The HSC observed the sky for a total of 330 nights over six years, and different teams of researchers analyzed the data in different ways. They obtained S8 (dark matter density) values between 0.763 and 0.776—similar to values found in other weak lensing studies.
The S8 value determined using the cosmic microwave background is significantly higher: 0.832. This contradicts our understanding of the evolution of the Universe; The standard cosmological model assumes that the distribution of matter starts out relatively uniform and then becomes denser as matter clusters into galaxies and cosmic structures.
The results of weak lensing studies are unlikely to be due to errors: different instruments and methods of analysis have repeatedly produced consistent results.

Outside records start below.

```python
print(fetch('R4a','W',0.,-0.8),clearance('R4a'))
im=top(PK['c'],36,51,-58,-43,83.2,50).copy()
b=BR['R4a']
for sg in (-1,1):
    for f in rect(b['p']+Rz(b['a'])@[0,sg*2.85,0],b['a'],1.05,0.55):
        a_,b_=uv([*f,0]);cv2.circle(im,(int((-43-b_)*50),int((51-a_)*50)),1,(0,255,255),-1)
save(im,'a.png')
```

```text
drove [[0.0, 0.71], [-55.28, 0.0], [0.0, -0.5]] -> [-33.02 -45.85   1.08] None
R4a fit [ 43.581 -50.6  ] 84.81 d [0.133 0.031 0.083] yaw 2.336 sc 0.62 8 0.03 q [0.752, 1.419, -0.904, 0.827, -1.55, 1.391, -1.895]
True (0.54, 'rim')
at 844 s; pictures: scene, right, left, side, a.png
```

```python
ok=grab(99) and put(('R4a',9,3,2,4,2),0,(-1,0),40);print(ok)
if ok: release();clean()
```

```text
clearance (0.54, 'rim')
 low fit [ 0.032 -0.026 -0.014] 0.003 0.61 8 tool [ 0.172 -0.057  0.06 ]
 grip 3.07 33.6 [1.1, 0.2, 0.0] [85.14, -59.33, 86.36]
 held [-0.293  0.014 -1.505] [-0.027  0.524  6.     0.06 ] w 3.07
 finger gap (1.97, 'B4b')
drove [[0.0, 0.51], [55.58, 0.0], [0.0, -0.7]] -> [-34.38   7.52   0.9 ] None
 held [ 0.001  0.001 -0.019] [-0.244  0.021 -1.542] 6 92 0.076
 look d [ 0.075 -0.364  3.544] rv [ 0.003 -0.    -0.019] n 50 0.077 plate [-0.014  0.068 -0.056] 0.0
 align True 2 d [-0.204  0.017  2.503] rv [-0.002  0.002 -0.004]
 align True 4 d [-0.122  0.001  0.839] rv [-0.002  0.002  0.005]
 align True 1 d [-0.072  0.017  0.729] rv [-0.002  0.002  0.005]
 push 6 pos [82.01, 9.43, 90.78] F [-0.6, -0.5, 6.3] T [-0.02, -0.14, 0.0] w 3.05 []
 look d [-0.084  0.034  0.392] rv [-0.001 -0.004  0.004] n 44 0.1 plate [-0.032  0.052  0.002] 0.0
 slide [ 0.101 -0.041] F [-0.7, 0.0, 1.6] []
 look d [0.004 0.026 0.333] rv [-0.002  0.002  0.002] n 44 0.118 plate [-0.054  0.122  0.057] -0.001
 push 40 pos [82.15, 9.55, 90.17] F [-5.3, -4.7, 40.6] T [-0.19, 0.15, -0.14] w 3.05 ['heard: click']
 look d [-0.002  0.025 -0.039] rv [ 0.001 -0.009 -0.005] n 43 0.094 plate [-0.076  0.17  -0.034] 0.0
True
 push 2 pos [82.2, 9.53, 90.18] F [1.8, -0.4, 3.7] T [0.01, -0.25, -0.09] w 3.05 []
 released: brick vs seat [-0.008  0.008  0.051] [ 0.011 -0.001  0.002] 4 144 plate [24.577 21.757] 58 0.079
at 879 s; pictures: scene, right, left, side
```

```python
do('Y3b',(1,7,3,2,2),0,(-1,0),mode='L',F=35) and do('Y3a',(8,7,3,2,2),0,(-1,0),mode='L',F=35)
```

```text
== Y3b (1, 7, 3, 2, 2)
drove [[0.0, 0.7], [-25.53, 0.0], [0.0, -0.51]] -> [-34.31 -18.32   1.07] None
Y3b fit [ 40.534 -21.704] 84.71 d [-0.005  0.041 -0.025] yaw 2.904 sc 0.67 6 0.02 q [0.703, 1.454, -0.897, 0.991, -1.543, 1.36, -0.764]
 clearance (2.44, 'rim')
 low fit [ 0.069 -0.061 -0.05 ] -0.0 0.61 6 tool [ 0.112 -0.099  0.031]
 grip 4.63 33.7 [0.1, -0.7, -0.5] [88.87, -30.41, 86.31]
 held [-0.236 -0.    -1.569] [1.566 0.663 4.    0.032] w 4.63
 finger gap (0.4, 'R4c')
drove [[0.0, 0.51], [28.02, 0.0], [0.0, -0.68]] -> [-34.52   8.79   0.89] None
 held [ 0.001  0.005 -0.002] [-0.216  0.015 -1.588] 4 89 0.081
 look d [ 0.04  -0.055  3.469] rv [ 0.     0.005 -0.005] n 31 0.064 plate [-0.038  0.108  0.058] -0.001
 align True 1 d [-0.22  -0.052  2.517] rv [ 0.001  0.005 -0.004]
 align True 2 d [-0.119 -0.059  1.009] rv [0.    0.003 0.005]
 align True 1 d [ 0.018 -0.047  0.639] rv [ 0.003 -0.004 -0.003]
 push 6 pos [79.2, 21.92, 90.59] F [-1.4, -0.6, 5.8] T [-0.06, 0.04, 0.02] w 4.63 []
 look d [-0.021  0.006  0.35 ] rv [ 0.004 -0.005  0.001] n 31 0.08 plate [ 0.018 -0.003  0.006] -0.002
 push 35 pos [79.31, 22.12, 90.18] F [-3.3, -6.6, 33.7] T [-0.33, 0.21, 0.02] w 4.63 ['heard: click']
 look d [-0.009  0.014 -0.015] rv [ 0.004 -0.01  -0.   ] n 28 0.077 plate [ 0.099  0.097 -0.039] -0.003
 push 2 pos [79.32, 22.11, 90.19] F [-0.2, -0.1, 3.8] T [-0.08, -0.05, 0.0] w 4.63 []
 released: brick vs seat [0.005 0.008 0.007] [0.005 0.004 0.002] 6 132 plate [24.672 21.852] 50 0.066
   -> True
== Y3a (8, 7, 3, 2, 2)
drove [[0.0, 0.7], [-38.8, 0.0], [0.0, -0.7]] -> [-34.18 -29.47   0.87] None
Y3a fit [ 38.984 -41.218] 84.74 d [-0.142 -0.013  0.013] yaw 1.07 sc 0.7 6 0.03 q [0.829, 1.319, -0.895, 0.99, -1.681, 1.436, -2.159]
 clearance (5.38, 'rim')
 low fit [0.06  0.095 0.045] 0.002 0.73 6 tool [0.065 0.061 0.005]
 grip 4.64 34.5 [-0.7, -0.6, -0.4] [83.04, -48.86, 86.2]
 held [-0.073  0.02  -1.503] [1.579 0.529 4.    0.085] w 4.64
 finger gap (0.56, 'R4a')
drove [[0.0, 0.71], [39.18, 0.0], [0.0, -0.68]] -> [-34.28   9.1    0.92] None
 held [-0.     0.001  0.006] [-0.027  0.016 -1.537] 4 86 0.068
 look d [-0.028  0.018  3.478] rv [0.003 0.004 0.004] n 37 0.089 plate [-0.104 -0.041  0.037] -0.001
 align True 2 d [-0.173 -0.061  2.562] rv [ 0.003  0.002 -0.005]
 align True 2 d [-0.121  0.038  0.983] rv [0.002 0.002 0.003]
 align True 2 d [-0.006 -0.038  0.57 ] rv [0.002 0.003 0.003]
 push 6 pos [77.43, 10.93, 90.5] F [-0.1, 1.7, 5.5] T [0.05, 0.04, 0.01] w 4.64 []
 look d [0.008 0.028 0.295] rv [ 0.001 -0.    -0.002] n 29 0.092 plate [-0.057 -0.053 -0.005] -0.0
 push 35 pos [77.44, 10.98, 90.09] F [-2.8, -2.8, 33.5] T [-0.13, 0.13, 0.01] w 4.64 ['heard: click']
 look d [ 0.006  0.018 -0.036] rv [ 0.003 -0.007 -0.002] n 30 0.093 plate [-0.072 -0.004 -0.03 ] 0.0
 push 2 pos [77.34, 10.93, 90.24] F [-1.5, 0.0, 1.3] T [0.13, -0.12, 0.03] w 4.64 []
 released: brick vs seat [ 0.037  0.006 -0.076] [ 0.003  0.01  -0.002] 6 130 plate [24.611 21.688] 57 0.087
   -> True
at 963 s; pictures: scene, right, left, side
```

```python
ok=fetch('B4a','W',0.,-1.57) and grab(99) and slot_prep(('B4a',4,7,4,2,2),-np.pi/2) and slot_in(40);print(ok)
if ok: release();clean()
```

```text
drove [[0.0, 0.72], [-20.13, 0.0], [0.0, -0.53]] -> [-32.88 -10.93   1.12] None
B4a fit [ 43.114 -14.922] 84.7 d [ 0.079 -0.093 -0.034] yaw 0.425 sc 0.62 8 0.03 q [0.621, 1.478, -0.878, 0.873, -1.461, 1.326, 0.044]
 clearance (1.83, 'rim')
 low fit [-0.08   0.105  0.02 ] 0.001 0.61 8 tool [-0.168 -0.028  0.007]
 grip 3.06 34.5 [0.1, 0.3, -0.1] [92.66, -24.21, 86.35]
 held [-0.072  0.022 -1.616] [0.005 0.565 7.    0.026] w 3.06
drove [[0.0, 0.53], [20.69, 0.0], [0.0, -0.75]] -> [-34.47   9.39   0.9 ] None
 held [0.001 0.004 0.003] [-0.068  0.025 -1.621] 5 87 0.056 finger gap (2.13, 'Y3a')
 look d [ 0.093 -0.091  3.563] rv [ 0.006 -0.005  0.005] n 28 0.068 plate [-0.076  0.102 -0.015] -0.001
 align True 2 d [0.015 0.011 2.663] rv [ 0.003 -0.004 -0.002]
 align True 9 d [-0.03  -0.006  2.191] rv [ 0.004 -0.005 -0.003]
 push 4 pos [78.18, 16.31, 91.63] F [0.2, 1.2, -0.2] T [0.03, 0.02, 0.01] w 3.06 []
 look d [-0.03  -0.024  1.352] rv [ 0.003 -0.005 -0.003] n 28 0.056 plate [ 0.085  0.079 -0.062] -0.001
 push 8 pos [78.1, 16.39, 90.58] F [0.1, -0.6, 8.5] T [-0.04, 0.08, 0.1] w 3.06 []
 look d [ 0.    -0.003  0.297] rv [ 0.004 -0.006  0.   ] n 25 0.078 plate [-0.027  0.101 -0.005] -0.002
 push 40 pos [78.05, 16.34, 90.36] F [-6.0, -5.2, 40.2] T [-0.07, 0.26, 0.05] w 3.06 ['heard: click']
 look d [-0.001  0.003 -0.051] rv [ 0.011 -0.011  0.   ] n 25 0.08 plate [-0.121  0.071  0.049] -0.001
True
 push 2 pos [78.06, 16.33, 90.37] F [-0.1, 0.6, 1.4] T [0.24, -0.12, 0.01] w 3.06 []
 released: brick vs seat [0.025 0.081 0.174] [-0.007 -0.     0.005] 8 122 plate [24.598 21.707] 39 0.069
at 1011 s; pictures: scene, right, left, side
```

The authors made great efforts to eliminate bias and protect the study results from internal errors.
“I worked on this analysis for a year and was never able to see the values,” says Dalal.
However, there are other cosmological inconsistencies, notably the Hubble tension, which is an unresolved difference in the measurements of the accelerating expansion of the Universe.
What does it mean? Perhaps our cosmological models contain errors. Our understanding of dark matter may be incomplete. We may be doing something wrong when measuring.
Perhaps, having solved one contradiction, we will find a solution for the others. Or we won’t find it. But one thing is clear: there is a fundamental flaw in our efforts to understand the evolution of the universe.
In the future, more powerful equipment will allow larger and more accurate studies. Only through them can we get closer to answers to these exciting problems.